Deal breakers part 1

A-Sexy : D is for Deal Breakers

So a lot is made about deal breakers and how women especially have a list but let’s not get it twisted. Deal breakers are there for a reason. They are there to protect us from the timewasters, wastemen and idiots that walk this earth pretending to be decent human being. Some may not seem fair like not dating dads  or not dating someone who doesn’t know who Mandela is but those are there for the sake of our sanity. Please, allow us these crazy standards.

I’m not going to go into relationship deal breakers as my African roots mean that certain educational standards and family approval must be sought before I am even allowed to consider them worthy of being more than just a shag. But there are some dating and sexual deal breakers that I think should be standard. Feel free to comment if you disagree on any of these:

1)      Paying on a date

Why is this confusing and still discussed? The person who suggested the date must pay. If I have to bring out my purse on a date that I didn’t plan or have any real input into then know that I’m just as likely to grab my purse and get out of here.
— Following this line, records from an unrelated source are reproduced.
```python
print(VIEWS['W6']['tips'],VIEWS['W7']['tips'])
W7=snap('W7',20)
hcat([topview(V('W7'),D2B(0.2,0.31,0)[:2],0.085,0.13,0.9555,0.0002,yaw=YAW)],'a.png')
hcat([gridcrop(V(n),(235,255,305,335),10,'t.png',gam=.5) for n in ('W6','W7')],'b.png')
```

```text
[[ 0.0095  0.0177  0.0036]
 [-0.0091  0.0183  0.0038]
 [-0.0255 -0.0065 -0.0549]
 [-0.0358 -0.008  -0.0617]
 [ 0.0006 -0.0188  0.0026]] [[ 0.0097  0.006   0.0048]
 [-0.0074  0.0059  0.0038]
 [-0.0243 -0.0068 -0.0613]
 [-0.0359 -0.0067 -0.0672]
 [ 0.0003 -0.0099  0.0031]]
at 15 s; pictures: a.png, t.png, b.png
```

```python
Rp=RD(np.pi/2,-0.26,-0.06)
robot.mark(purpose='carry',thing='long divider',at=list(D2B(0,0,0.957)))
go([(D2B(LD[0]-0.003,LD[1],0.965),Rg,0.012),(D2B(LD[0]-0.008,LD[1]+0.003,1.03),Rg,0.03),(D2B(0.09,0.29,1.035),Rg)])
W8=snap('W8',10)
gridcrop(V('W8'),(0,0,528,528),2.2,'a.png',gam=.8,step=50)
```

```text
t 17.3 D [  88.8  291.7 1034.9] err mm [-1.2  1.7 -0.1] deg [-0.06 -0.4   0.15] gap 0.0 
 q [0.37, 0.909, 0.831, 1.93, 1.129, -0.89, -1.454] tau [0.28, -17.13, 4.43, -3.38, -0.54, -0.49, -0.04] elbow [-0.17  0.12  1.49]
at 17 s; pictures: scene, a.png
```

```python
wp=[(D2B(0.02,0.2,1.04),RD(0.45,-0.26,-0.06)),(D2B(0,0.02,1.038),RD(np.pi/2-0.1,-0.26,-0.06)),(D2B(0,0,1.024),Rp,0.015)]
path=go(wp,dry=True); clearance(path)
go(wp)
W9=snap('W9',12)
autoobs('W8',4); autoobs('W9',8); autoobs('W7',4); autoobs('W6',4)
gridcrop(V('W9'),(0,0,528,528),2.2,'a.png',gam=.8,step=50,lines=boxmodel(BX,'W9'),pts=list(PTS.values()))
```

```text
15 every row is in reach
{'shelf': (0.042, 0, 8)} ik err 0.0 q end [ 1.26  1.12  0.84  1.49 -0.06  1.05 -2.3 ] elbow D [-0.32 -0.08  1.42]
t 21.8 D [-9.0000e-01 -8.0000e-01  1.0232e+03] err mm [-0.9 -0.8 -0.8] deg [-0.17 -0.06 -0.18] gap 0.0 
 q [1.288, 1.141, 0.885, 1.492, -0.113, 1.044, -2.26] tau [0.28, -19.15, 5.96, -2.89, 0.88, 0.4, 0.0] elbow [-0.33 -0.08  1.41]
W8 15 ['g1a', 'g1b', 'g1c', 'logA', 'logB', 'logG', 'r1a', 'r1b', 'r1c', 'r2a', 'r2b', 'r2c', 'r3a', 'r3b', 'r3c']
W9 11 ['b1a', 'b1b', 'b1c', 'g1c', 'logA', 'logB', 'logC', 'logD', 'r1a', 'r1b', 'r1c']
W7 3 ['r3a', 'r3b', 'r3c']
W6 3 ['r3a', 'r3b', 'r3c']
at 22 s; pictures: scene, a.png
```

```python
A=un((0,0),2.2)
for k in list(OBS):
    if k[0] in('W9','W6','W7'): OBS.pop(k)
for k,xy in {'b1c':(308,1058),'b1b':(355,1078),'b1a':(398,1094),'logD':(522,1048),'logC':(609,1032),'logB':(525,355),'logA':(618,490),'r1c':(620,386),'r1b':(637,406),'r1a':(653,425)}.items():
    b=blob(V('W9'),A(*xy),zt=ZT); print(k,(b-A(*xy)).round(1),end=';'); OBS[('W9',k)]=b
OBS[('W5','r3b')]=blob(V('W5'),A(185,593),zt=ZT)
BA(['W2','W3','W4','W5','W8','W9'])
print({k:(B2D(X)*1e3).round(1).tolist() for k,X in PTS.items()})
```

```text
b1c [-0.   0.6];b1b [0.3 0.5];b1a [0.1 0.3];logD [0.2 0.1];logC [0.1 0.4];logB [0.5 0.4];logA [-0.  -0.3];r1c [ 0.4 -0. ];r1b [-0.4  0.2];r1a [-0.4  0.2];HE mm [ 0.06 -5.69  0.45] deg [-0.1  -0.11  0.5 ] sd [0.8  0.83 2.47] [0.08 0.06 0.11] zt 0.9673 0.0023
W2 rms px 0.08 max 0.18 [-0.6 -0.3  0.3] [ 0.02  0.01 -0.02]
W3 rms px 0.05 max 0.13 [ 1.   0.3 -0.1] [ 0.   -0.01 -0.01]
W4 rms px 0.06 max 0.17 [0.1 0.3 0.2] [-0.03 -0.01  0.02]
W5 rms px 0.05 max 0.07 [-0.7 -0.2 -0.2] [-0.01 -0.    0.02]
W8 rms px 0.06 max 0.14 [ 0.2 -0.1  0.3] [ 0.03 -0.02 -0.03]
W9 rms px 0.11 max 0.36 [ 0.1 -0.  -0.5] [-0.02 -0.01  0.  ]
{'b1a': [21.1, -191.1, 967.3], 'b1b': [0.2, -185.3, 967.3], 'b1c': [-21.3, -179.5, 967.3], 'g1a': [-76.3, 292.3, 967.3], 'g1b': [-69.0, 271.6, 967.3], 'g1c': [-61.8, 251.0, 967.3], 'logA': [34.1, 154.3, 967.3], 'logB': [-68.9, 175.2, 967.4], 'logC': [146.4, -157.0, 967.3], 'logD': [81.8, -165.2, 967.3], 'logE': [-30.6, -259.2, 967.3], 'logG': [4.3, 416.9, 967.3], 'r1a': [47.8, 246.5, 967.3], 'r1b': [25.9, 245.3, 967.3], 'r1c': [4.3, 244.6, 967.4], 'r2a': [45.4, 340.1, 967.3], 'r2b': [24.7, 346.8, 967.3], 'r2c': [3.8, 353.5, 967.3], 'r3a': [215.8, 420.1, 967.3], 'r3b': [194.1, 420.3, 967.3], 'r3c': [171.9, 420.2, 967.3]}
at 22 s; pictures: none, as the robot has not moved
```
I don’t understand why we are going Dutch when neither of us are Dutch?

Let me be clear though that if there is a quibble over the bill until the pay scale is exactly equal assume that you are getting it. Because I spent my hard earned money  looking good enough to be dessert the least you can do is get the Nandos.

2)      The sleepover

If you have been granted a sleepover then please leave before midday the next day. What’s with this lolling in my bed for hours demanding food? My name isn’t Chelsea Café. I don’t shop for two and believe you me a sleep over is rarely planned. Besides with my random diets the best you can hope for is some champagne and a fruit salad for breakfast. Oh hold on, just looking in the fridge.. maybe just the champagne?

I think the sleep over should always end with a brunch at a nearby café. Blubirds anyone?

3)      Cumming

I know that this one is hard for men as you claim not to be able to control your cumming. But I’m going to let you into a secret…the only time you have to be good in bed is the first time. After that you can get away with the occasional lazy or selfish act as we will remember the magical first time and forgive you. So do not cum until she has cum. This is the rule.

The best way to make sure that this doesn’t happen is to focus totally on her pleasure (I know dude, it’s all about you but stick with me here) and let her cum before you get off. After that you can come in 5 minutes and she will think it’s the best sex ever. We are simple creatures really. Learn this and you’ll be cool.